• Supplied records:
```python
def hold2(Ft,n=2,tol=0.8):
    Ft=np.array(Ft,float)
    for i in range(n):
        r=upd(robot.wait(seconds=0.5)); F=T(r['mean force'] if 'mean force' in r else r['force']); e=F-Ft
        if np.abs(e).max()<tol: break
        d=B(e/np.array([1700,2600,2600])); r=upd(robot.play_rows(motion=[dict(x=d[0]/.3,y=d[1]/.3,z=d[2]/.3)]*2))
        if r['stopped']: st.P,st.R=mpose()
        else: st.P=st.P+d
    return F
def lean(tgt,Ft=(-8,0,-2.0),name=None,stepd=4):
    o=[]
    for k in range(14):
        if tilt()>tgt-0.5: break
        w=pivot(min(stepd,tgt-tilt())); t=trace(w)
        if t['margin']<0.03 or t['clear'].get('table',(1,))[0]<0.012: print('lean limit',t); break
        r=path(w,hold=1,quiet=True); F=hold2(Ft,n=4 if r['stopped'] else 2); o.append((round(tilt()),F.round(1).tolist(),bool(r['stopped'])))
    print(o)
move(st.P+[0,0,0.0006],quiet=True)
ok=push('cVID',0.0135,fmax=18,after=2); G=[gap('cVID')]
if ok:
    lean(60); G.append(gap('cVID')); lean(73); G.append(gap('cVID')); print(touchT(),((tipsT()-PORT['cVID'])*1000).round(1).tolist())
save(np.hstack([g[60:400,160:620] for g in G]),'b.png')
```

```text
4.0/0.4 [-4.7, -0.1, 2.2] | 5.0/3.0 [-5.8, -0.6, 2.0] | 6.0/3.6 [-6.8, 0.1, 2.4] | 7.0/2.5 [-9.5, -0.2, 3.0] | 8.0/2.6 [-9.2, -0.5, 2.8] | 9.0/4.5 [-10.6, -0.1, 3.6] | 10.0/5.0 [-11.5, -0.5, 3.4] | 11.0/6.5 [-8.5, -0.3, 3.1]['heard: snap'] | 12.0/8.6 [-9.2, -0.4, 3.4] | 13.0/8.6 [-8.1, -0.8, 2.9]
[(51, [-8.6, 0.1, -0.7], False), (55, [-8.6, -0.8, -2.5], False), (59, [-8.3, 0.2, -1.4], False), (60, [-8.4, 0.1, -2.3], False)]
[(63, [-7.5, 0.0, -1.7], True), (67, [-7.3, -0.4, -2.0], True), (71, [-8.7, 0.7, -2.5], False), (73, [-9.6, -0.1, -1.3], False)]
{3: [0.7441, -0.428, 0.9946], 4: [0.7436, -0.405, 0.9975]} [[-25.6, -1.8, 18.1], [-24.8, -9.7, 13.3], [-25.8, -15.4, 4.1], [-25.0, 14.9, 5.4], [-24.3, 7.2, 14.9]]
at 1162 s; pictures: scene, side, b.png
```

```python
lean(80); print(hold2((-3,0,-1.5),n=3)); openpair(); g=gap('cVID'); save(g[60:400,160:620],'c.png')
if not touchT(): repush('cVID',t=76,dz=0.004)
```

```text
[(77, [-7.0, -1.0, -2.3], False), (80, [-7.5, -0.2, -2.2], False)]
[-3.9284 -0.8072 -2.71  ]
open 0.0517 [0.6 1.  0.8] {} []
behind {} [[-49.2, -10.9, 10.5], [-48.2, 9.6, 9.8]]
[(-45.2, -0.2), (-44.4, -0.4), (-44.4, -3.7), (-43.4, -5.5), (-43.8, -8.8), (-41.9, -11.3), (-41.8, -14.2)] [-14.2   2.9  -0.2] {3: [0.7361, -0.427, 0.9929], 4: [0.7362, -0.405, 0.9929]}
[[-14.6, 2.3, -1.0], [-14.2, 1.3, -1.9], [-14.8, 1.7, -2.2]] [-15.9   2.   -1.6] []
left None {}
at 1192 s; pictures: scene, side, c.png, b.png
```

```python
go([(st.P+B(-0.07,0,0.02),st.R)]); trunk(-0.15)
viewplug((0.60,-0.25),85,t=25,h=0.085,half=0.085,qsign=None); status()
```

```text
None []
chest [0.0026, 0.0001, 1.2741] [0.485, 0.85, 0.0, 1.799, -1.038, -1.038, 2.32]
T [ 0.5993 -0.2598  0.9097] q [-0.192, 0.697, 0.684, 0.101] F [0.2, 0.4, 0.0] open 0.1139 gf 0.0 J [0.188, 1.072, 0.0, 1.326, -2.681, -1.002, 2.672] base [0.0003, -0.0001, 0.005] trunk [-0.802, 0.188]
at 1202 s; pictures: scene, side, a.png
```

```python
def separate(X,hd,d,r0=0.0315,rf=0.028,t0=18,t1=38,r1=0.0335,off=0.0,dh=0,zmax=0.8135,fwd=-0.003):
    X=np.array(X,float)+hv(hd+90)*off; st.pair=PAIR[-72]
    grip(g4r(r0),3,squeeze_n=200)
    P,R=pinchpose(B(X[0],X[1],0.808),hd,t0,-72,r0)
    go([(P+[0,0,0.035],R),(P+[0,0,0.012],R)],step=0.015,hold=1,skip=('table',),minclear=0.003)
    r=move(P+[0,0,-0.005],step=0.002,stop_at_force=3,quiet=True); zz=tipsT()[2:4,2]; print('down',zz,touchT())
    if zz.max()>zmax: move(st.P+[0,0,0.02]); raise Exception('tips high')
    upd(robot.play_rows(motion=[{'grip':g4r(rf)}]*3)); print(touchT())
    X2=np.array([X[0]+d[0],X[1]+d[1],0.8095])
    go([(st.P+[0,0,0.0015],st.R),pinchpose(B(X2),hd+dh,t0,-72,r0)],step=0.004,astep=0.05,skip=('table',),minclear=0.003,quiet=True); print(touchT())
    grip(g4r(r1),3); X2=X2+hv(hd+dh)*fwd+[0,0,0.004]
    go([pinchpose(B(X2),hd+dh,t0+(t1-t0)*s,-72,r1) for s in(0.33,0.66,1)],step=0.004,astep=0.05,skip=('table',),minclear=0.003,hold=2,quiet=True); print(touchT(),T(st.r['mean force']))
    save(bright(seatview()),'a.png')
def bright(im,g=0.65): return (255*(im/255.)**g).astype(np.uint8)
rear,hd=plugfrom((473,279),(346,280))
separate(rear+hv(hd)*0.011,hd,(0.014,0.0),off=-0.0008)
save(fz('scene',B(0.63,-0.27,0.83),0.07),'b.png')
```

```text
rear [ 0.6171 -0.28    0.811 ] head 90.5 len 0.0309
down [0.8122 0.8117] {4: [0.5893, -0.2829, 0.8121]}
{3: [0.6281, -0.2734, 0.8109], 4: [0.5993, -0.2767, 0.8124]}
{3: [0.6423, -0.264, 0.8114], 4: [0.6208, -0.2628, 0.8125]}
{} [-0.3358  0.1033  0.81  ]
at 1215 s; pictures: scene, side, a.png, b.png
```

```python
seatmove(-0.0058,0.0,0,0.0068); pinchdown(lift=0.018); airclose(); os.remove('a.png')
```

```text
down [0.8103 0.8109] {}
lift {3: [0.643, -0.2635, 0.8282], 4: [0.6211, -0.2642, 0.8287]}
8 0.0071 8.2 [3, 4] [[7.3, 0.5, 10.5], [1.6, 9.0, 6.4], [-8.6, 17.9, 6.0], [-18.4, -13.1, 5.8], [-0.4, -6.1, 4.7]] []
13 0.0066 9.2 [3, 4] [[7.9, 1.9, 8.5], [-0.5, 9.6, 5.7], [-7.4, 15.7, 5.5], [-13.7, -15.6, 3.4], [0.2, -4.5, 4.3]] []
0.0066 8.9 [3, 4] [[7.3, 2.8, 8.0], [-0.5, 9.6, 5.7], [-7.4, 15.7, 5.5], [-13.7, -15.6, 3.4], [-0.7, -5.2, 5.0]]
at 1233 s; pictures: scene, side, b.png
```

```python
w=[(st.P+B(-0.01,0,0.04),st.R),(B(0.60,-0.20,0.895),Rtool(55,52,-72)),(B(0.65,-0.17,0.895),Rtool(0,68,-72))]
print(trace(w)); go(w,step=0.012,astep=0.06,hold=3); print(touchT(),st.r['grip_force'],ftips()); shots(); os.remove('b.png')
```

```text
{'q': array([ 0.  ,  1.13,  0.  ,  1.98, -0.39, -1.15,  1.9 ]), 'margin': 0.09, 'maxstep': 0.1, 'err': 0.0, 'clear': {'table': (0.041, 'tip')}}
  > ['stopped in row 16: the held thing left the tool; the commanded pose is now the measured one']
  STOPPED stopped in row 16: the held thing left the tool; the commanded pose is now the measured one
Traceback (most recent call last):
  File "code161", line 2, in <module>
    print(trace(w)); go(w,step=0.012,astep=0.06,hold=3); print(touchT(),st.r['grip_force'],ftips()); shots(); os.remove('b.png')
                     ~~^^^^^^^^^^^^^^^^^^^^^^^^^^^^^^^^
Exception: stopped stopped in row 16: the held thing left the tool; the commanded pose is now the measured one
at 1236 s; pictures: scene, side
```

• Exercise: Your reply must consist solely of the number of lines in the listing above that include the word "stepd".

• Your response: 2